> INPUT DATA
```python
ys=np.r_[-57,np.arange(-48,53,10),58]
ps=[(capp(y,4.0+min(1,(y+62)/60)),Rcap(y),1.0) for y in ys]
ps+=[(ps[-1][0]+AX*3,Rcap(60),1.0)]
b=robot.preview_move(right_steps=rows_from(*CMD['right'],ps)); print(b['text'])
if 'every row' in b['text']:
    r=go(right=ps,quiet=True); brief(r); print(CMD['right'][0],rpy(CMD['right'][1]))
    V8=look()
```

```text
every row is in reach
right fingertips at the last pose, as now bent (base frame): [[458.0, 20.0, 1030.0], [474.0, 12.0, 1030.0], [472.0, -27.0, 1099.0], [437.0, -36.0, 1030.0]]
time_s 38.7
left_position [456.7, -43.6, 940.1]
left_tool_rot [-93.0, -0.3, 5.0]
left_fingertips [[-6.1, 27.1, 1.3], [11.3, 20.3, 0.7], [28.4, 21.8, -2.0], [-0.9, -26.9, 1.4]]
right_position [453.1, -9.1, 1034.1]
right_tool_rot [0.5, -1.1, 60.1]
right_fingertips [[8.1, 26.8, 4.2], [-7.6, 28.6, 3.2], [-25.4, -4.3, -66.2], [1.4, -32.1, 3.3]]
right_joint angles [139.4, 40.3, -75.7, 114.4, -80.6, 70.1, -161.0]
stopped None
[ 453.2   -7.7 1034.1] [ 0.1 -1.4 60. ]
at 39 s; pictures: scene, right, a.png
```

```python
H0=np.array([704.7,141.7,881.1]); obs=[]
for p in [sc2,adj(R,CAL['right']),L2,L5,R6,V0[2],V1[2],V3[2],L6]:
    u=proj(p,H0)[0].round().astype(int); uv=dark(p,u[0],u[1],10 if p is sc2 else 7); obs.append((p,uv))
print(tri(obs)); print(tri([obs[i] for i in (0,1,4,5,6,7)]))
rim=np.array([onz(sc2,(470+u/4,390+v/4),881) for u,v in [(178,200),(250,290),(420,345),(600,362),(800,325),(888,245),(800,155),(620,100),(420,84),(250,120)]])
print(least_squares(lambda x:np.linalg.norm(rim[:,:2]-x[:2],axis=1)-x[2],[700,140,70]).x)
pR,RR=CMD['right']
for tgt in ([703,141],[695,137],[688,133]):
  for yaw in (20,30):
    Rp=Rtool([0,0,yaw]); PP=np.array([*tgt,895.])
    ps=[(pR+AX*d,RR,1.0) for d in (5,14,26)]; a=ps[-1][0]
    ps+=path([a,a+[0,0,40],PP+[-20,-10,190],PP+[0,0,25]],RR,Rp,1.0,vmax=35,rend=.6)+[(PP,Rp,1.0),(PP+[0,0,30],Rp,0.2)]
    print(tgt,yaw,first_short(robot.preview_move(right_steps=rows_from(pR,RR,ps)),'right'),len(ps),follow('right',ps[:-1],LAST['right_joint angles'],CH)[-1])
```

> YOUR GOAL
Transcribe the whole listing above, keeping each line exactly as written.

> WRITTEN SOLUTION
```python
ys=np.r_[-57,np.arange(-48,53,10),58]
ps=[(capp(y,4.0+min(1,(y+62)/60)),Rcap(y),1.0) for y in ys]
ps+=[(ps[-1][0]+AX*3,Rcap(60),1.0)]
b=robot.preview_move(right_steps=rows_from(*CMD['right'],ps)); print(b['text'])
if 'every row' in b['text']:
    r=go(right=ps,quiet=True); brief(r); print(CMD['right'][0],rpy(CMD['right'][1]))
    V8=look()
```

```text
every row is in reach
right fingertips at the last pose, as now bent (base frame): [[458.0, 20.0, 1030.0], [474.0, 12.0, 1030.0], [472.0, -27.0, 1099.0], [437.0, -36.0, 1030.0]]
time_s 38.7
left_position [456.7, -43.6, 940.1]
left_tool_rot [-93.0, -0.3, 5.0]
left_fingertips [[-6.1, 27.1, 1.3], [11.3, 20.3, 0.7], [28.4, 21.8, -2.0], [-0.9, -26.9, 1.4]]
right_position [453.1, -9.1, 1034.1]
right_tool_rot [0.5, -1.1, 60.1]
right_fingertips [[8.1, 26.8, 4.2], [-7.6, 28.6, 3.2], [-25.4, -4.3, -66.2], [1.4, -32.1, 3.3]]
right_joint angles [139.4, 40.3, -75.7, 114.4, -80.6, 70.1, -161.0]
stopped None
[ 453.2   -7.7 1034.1] [ 0.1 -1.4 60. ]
at 39 s; pictures: scene, right, a.png
```

```python
H0=np.array([704.7,141.7,881.1]); obs=[]
for p in [sc2,adj(R,CAL['right']),L2,L5,R6,V0[2],V1[2],V3[2],L6]:
    u=proj(p,H0)[0].round().astype(int); uv=dark(p,u[0],u[1],10 if p is sc2 else 7); obs.append((p,uv))
print(tri(obs)); print(tri([obs[i] for i in (0,1,4,5,6,7)]))
rim=np.array([onz(sc2,(470+u/4,390+v/4),881) for u,v in [(178,200),(250,290),(420,345),(600,362),(800,325),(888,245),(800,155),(620,100),(420,84),(250,120)]])
print(least_squares(lambda x:np.linalg.norm(rim[:,:2]-x[:2],axis=1)-x[2],[700,140,70]).x)
pR,RR=CMD['right']
for tgt in ([703,141],[695,137],[688,133]):
  for yaw in (20,30):
    Rp=Rtool([0,0,yaw]); PP=np.array([*tgt,895.])
    ps=[(pR+AX*d,RR,1.0) for d in (5,14,26)]; a=ps[-1][0]
    ps+=path([a,a+[0,0,40],PP+[-20,-10,190],PP+[0,0,25]],RR,Rp,1.0,vmax=35,rend=.6)+[(PP,Rp,1.0),(PP+[0,0,30],Rp,0.2)]
    print(tgt,yaw,first_short(robot.preview_move(right_steps=rows_from(pR,RR,ps)),'right'),len(ps),follow('right',ps[:-1],LAST['right_joint angles'],CH)[-1])
```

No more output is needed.